[Haskell-cafe] What features should an (fictitious) IDE for Haskell have?
Joachim Durchholz
jo at durchholz.org
Tue Dec 1 21:50:13 UTC 2020
Well, mailing lists don't give you that option so just can't judge a
post by number of upvotes.
Which has advantages and drawbacks, so I guess it's fine as it is.
Am 01.12.20 um 09:43 schrieb YueCompl:
> I wish this is being discussed in https://www.reddit.com/r/haskell/ so I
> can upvote this comment.
>
> Do we have an alternative mechanism as with the mailing list?
>
> I noticed Julia's community has some bots cross posting between a few of
> its sites, do we or can we have a similar mechanism?
>
>> On 2020-12-01, at 16:28, Joachim Durchholz <jo at durchholz.org
>> <mailto:jo at durchholz.org>> wrote:
>>
>> That's one of the ideas that come up on a regular basis, but it
>> doesn't buy you anything in practice.
>>
>> You want to be able to represent code in mails, websites, and books.

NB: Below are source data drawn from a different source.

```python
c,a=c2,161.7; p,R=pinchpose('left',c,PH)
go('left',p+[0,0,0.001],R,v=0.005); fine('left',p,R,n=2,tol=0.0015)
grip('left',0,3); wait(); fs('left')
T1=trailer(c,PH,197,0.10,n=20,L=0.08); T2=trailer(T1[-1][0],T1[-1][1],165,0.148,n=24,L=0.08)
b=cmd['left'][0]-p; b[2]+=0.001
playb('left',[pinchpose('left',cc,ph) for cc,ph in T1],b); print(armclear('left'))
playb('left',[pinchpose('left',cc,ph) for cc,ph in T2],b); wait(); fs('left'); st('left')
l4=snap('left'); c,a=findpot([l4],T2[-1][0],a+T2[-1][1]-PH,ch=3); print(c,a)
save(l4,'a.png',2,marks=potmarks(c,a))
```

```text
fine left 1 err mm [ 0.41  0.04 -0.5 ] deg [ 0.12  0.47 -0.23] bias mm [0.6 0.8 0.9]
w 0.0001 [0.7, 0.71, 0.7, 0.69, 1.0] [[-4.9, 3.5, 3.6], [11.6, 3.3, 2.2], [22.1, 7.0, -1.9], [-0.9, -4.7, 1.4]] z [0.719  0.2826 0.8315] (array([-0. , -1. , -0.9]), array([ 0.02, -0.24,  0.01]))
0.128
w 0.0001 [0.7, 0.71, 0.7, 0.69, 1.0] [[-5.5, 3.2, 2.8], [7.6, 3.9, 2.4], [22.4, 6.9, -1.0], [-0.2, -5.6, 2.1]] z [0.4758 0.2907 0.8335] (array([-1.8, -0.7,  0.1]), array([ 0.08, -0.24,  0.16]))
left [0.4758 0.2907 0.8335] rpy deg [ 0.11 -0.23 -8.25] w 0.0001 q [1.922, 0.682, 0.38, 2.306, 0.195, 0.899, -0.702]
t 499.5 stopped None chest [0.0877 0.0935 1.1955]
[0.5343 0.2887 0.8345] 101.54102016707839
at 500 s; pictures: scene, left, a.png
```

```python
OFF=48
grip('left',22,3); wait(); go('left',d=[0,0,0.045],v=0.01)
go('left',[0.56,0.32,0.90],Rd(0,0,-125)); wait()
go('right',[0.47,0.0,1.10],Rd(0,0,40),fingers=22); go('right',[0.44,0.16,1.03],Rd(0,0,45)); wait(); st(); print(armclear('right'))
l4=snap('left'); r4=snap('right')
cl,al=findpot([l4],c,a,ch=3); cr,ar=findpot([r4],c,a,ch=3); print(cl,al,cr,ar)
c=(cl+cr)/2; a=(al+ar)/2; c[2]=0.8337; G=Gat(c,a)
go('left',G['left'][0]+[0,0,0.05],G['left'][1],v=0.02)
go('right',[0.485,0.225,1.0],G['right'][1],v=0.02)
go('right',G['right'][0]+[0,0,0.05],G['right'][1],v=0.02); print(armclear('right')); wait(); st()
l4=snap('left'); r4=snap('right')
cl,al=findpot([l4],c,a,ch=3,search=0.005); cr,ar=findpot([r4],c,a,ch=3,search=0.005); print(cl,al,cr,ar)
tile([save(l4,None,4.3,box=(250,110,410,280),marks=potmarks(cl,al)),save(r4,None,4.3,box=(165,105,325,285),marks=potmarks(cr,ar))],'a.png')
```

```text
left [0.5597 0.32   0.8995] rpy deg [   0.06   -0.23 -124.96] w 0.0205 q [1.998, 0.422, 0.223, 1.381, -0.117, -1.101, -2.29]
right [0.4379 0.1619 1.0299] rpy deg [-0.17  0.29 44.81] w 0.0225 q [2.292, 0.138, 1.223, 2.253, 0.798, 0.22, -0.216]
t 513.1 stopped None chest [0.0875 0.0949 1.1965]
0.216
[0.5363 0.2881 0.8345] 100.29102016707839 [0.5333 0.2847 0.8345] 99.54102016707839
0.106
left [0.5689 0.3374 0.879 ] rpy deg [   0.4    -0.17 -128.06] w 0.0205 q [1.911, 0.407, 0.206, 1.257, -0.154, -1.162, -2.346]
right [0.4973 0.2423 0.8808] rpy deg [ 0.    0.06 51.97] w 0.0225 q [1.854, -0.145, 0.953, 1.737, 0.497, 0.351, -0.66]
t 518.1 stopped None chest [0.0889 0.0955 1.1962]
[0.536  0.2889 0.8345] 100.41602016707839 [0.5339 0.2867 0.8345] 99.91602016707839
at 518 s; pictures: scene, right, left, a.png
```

>> And you want that representation to be unambiguous, so you need to
>> define the whole parsing process.
>>
>> In the past, having a binary representation would help with
>> refactoring and such, but modern CPUs are fast enough to create the
>> AST on the fly. Even in the presence of syntax errors.
>>
>> Also, pure AST editors tend to be clunky. They disallow invalid
>> syntax, so the programmer is forced to do everything right. There are
>> many situations where you start writing down something vague and
>> refine it, dealing with those aspects first that you need.

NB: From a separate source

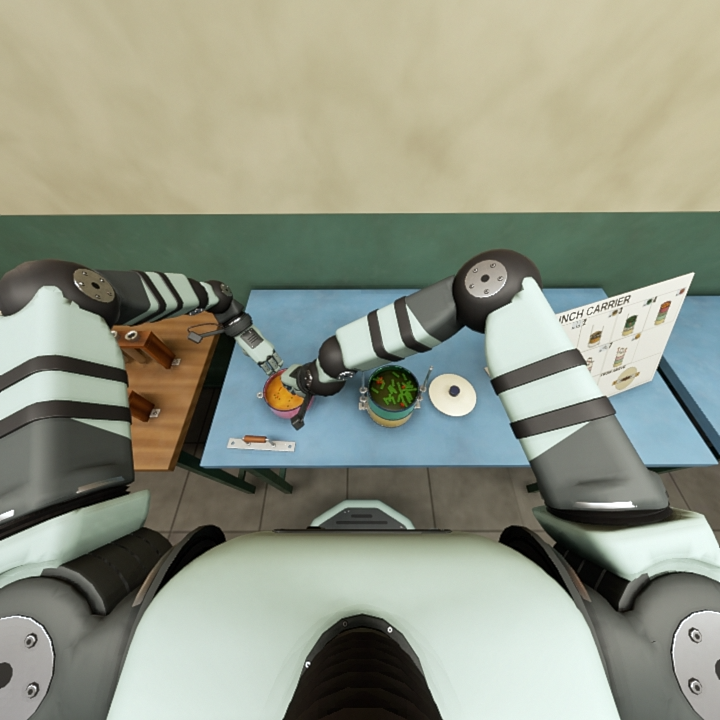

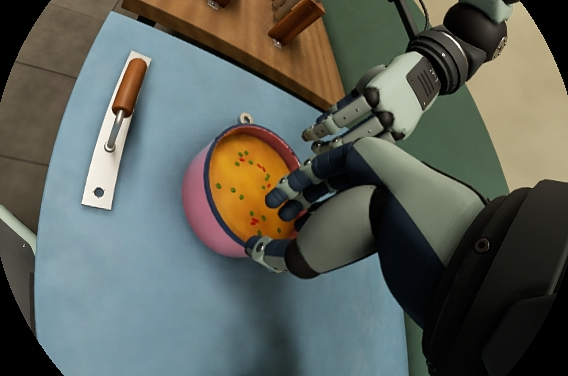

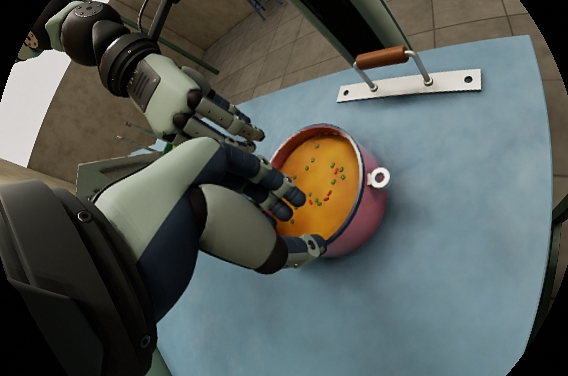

>> In a sense, the problem is that an AST doesn't give you a scratchpad
>> for ideas and vagueness, everything has to be perfect from the get-go.
>>
>> I first heard about such an idea in the 90s (when on-the-fly parsing
>> wasn't really doable). It was one of the things MS wanted to do, and
>> they even created a prototype. It failed.
>>
>> Am 01.12.20 um 02:01 schrieb MarLinn:
>>> Most importantly: A good IDE is not a text editor, but an AST editor.

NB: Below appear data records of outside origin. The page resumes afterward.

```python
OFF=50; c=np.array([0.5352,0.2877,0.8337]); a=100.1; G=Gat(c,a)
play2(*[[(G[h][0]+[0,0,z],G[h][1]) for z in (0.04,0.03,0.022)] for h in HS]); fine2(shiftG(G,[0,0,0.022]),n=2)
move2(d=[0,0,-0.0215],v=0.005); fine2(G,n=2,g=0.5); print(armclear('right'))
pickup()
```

>>> If the AST happens to be presented as text, that's a choice of
>>> visualisation, nothing more. Better to start with a graph-like
>>> visualisation to free the mind, then think through the possible
>>> interactions. Maybe add the typical text-like visualisation later.
>>> But don't start there or you'll just re-invent notepad for the nth time.
>>> Maybe don't even /store/ the code as ascii text.